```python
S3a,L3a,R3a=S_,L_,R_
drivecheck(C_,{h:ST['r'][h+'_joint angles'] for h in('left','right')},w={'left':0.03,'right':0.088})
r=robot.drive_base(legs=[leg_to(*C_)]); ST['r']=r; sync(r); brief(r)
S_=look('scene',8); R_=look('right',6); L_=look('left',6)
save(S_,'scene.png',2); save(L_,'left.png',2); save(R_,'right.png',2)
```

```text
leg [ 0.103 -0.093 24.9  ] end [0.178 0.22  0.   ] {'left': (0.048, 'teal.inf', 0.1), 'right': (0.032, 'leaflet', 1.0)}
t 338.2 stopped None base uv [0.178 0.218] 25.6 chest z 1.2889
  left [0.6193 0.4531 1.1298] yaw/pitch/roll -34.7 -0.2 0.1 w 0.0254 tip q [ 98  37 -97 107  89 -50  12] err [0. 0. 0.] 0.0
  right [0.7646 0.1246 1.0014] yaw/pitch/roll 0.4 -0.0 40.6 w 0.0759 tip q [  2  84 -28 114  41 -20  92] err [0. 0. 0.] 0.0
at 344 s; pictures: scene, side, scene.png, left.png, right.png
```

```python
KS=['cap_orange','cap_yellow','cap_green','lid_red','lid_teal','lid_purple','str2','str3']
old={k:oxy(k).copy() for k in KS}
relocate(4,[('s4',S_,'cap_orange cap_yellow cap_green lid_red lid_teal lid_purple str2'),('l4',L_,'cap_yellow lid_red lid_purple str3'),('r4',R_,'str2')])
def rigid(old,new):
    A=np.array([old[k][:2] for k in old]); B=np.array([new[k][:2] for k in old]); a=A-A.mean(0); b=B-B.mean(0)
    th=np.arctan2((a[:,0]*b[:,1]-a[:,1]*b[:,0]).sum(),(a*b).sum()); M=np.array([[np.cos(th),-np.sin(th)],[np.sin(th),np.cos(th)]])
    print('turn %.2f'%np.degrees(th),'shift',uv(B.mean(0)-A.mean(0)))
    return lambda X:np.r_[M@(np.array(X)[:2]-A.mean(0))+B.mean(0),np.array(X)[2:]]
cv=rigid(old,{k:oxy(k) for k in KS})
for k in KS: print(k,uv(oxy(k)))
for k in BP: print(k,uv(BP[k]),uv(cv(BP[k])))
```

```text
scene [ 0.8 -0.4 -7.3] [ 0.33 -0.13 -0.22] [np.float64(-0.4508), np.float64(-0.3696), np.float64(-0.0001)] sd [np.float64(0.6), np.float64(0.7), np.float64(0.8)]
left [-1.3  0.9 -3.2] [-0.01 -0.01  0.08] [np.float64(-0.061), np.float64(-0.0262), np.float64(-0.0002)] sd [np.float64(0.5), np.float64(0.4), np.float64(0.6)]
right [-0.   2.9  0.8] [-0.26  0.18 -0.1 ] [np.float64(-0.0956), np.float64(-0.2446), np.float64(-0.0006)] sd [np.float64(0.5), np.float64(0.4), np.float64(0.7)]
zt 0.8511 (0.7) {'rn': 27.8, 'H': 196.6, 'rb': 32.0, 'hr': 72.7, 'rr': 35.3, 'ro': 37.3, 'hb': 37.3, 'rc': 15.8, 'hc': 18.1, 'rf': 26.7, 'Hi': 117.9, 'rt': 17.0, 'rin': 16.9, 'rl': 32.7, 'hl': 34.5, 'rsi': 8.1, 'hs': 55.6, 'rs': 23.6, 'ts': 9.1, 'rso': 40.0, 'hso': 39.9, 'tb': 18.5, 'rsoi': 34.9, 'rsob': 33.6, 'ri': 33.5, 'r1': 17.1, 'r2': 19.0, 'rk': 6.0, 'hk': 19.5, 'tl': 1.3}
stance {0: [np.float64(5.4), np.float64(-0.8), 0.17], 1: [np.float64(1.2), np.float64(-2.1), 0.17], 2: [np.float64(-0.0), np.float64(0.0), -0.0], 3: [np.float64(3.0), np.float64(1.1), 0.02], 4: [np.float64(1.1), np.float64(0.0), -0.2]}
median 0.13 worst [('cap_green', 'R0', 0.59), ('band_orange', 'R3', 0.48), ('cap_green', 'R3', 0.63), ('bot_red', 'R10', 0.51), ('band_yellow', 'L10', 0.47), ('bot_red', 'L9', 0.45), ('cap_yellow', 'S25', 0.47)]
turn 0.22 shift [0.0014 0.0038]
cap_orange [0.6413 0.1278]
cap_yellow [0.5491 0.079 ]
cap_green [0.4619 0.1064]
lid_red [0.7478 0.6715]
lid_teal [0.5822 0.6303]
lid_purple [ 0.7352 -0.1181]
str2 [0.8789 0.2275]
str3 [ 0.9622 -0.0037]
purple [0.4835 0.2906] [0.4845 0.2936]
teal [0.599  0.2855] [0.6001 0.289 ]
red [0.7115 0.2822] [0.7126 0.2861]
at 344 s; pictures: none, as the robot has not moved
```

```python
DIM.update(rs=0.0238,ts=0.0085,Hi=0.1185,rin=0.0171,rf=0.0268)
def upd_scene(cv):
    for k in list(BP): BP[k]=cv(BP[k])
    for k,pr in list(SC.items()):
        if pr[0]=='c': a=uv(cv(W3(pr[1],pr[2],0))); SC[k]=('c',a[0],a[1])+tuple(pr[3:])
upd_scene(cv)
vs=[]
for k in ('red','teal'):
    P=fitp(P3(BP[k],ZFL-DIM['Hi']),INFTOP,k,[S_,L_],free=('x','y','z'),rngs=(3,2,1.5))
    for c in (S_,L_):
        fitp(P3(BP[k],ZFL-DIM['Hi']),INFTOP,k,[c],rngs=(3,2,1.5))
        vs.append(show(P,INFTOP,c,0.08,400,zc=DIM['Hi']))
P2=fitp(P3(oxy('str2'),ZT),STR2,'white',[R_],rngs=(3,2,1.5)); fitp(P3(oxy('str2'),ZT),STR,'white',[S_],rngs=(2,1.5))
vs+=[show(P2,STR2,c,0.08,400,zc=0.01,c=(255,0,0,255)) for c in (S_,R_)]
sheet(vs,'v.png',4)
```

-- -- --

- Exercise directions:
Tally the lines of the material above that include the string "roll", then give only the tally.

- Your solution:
2